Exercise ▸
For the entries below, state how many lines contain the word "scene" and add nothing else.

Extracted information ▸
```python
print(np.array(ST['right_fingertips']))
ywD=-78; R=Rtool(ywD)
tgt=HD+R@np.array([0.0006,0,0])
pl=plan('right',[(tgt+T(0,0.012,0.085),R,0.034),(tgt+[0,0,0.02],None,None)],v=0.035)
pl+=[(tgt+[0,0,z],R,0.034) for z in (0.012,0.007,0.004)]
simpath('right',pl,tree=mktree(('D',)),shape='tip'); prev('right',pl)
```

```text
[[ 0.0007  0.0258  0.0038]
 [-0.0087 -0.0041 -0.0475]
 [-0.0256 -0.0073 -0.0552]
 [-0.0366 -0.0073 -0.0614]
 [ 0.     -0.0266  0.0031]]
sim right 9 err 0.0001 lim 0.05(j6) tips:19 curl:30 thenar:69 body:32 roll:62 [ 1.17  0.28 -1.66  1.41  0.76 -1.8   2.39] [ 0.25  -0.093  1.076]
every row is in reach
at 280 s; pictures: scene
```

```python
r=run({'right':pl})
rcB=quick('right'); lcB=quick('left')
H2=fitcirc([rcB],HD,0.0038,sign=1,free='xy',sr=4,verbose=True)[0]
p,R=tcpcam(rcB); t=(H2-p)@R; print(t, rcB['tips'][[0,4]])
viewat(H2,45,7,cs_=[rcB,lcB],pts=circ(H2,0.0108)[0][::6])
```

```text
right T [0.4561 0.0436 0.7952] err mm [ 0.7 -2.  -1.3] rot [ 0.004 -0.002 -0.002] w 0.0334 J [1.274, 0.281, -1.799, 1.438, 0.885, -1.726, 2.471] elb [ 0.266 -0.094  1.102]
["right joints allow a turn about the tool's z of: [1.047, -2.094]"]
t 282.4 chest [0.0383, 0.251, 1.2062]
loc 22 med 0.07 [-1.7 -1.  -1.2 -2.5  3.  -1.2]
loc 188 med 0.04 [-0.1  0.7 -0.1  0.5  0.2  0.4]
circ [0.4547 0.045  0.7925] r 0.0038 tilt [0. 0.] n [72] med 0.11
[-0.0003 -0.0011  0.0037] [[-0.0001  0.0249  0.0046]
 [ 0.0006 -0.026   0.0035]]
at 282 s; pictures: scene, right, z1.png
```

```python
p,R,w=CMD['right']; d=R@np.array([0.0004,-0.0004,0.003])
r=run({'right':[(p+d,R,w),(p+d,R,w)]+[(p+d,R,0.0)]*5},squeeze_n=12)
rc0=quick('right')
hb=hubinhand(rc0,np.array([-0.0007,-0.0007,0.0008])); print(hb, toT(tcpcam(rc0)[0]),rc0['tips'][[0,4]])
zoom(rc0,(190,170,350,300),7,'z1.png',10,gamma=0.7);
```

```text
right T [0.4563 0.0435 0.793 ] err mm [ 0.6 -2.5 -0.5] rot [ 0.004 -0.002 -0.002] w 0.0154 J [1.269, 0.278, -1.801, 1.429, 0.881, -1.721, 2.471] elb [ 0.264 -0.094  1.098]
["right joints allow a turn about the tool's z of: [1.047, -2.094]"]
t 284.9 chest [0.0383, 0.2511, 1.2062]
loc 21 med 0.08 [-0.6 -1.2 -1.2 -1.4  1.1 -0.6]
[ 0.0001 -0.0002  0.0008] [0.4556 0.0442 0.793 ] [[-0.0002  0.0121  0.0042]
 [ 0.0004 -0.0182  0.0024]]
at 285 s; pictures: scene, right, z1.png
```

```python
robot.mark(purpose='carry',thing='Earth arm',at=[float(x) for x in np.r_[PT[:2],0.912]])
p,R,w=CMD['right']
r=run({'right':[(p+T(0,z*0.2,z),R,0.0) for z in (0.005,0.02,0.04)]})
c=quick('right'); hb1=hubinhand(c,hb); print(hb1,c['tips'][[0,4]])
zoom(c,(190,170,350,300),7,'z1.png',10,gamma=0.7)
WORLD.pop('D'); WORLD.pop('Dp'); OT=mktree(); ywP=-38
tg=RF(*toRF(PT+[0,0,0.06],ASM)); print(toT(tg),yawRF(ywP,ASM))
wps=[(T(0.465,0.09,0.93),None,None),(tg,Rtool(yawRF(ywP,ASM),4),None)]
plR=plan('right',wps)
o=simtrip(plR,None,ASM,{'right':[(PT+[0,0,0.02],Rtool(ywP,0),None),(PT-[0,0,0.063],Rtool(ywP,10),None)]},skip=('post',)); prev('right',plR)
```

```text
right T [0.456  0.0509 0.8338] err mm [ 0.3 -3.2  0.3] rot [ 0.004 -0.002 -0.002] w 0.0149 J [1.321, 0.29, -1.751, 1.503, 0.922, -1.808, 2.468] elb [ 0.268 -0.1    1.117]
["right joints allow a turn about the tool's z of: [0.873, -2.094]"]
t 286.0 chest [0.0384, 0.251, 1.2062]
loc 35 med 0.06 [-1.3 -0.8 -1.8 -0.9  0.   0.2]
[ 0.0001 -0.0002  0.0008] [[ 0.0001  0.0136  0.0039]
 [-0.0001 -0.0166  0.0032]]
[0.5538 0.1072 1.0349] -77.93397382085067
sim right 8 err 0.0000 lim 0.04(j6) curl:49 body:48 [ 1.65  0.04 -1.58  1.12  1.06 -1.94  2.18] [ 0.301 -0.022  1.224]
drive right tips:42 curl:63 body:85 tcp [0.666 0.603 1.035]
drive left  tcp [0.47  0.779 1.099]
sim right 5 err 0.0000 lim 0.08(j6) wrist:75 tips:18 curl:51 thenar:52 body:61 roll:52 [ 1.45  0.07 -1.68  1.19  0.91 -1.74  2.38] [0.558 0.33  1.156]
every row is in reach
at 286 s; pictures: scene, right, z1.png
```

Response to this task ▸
4